In order to offer the user a "want to restore from browser storage?" option when they open a notebook it would be nice if we had a unique ID in the notebook metadata

I think a repository identifer would be useful alongside a notebook UUID:

betatim commented 4 years ago

There are now REF_URL and REPO_URL on mybinder.org (via https://github.com/jupyterhub/mybinder.org-deploy/pull/1202) that let you know which repo you are in and the info to start a new binder again. So we could store that together with the notebook path.

What do you think of starting with just notebooks in the browser storage? It feels like if we include arbitrary files we need to figure out something to prevent (very) large files filling up the browser storage/need a good UI to let people inspect/manage it.

The domain thing is a shame but as long as we start with the "store in your browser" feature being an optional extra I feel like we can get started instead of having to find a solution to this from day one.

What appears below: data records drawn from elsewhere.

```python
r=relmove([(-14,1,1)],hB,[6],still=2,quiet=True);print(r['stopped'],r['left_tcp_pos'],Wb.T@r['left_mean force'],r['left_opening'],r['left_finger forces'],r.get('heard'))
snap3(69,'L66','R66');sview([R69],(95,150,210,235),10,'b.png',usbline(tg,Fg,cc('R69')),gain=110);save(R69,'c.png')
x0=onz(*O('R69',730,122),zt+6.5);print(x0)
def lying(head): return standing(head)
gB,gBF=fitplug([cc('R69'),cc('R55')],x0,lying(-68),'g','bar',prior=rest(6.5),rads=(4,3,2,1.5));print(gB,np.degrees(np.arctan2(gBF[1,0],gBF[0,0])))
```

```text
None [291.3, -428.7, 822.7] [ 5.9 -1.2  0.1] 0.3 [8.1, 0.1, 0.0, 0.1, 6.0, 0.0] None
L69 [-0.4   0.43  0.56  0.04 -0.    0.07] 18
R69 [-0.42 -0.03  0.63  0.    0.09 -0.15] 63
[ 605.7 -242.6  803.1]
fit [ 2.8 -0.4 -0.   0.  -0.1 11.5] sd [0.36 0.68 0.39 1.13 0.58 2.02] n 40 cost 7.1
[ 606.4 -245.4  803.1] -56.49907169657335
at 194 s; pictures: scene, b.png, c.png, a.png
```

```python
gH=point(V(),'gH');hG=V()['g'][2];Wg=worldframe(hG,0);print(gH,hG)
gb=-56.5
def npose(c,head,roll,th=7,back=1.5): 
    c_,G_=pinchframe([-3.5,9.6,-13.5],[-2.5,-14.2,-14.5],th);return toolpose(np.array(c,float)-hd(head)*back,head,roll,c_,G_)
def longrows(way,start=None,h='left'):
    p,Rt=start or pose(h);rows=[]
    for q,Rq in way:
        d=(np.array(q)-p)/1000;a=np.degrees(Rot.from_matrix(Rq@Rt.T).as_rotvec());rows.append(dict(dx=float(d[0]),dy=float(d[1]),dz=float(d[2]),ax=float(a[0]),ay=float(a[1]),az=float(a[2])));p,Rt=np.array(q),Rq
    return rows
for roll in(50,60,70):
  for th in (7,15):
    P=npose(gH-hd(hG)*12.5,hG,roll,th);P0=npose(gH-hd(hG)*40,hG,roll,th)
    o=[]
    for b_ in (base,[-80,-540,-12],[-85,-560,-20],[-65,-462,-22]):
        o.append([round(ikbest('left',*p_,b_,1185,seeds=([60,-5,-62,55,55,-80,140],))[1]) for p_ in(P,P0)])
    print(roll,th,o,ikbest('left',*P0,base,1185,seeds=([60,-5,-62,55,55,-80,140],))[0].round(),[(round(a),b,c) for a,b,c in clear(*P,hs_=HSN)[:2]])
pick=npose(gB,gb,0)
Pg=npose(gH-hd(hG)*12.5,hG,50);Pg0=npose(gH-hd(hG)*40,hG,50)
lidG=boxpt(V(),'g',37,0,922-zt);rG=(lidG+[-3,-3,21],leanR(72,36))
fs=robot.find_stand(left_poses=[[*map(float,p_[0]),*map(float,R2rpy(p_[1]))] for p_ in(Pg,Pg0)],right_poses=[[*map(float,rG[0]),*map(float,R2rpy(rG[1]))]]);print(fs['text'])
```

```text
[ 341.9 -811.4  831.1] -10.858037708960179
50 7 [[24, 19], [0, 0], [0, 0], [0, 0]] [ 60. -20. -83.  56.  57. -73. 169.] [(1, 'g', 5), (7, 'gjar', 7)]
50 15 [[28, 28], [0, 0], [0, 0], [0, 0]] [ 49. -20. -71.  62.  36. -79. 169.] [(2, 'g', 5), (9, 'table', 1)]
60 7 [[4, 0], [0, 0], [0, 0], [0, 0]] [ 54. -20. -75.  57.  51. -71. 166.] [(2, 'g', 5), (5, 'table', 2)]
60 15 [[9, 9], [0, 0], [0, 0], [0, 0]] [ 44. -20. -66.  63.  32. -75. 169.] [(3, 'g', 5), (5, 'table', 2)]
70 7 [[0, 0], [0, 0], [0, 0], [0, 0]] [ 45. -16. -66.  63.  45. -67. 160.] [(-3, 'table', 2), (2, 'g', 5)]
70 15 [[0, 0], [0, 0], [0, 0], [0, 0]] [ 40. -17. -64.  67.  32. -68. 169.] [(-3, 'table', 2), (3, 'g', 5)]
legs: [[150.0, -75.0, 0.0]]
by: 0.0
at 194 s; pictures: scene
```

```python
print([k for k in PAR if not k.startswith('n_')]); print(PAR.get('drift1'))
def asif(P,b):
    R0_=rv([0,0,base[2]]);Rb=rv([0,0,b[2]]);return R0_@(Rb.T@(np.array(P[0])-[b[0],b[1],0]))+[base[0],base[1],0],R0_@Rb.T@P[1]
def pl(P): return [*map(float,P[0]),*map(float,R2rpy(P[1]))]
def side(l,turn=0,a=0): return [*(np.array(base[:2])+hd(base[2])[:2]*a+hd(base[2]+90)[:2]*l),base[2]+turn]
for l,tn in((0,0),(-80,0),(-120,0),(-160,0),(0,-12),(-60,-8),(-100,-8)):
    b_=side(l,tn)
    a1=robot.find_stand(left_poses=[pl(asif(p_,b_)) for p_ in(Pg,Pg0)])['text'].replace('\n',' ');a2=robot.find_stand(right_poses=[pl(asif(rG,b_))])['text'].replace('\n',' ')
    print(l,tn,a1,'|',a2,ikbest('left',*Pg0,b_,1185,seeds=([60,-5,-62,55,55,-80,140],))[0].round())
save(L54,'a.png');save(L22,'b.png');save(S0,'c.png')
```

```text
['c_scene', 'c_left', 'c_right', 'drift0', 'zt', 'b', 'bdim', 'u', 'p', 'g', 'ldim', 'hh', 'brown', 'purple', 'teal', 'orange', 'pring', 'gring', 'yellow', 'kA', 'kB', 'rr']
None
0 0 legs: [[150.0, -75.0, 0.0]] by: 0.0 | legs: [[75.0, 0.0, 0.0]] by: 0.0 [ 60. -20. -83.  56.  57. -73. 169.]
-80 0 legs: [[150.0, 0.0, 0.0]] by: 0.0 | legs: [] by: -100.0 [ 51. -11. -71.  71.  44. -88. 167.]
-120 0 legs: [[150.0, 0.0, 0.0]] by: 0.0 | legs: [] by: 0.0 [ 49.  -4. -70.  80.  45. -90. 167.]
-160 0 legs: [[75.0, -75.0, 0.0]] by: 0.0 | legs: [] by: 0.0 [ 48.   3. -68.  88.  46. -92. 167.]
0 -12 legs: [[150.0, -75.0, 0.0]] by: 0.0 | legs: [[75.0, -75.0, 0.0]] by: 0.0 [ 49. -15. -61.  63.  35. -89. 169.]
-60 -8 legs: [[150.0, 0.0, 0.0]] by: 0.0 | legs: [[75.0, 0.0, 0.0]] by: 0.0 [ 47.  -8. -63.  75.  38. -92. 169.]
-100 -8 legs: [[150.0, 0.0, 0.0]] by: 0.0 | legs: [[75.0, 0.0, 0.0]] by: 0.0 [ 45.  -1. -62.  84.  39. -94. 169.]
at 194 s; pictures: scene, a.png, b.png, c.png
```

betatim commented 4 years ago

To show the time left till the timeout we can talk to curl -H "Authorization: bearer $JPY_API_TOKEN" http://hub:8081/hub/api/users/$JUPYTERHUB_USER from inside the container/notebook and it will tell us the last activity timestamp from which we can start a countdown with ~8min as countdown time or some such. It is a lower bound because each kernel first has to time out etc. So this is a "simple fix" only.

ivan-gomes commented 4 years ago

Is there any way we could do this extensibly - Contents API comes to mind - such that one could implement persistence with a blob store like S3 in addition to browser to stretch beyond a single browser and computer?

betatim commented 4 years ago

Sounds interesting. Could you re-post/link you comment in #1007 @ivan-gomes ? Using a remote storage like S3 sounds interesting but like something I'd postpone until we have a first version that works with users. Trying to figure out auth and such could be tricky :-/

I don't see this being implemented as a contents API storage (I think there are already options there to use S3 in https://github.com/nteract/bookstore?). We'd use the Contents API to get the contents of the notebook (maybe). Anyway, something for the other issue :)

consideRatio commented 4 years ago

Questions

Is it possible, within for example JupyterLab, to download an open notebook from the UI even though we have been disconnected from the server? Is there such JupyterLab extension already? It sounds like like something useful to create totally separate from creating it specifically for mybinder.org or similar.

manics commented 4 years ago

https://github.com/manics/jupyter-offlinenotebook lets you download an open notebook on any system running jupyter-notebook, it's only the local-storage and binder links that are restricted to BinderHub, though the local storage restriction could be relaxed to work on any system.

PRs adding Jupyterlab support would be very welcome 😀

manics commented 4 years ago

@consideRatio It's not as polished as the notebook extension... https://mybinder.org/v2/gh/manics/jupyter-offlinenotebook/master?urlpath=lab%2Ftree%2Fexample.ipynb

almereyda commented 3 years ago

After https://github.com/jupyterlab/jupyterlab/issues/5382#issuecomment-837106904 had been merged, there is a SharedNotebook object now that one could use to persist a notebook, too.

The server doesn't yet use the implemented SharedNotebook because it is written in Javascript. However, we are making good progress on the Yjs-Python port, that would allow the kernel to write messages directly to the shared notebook.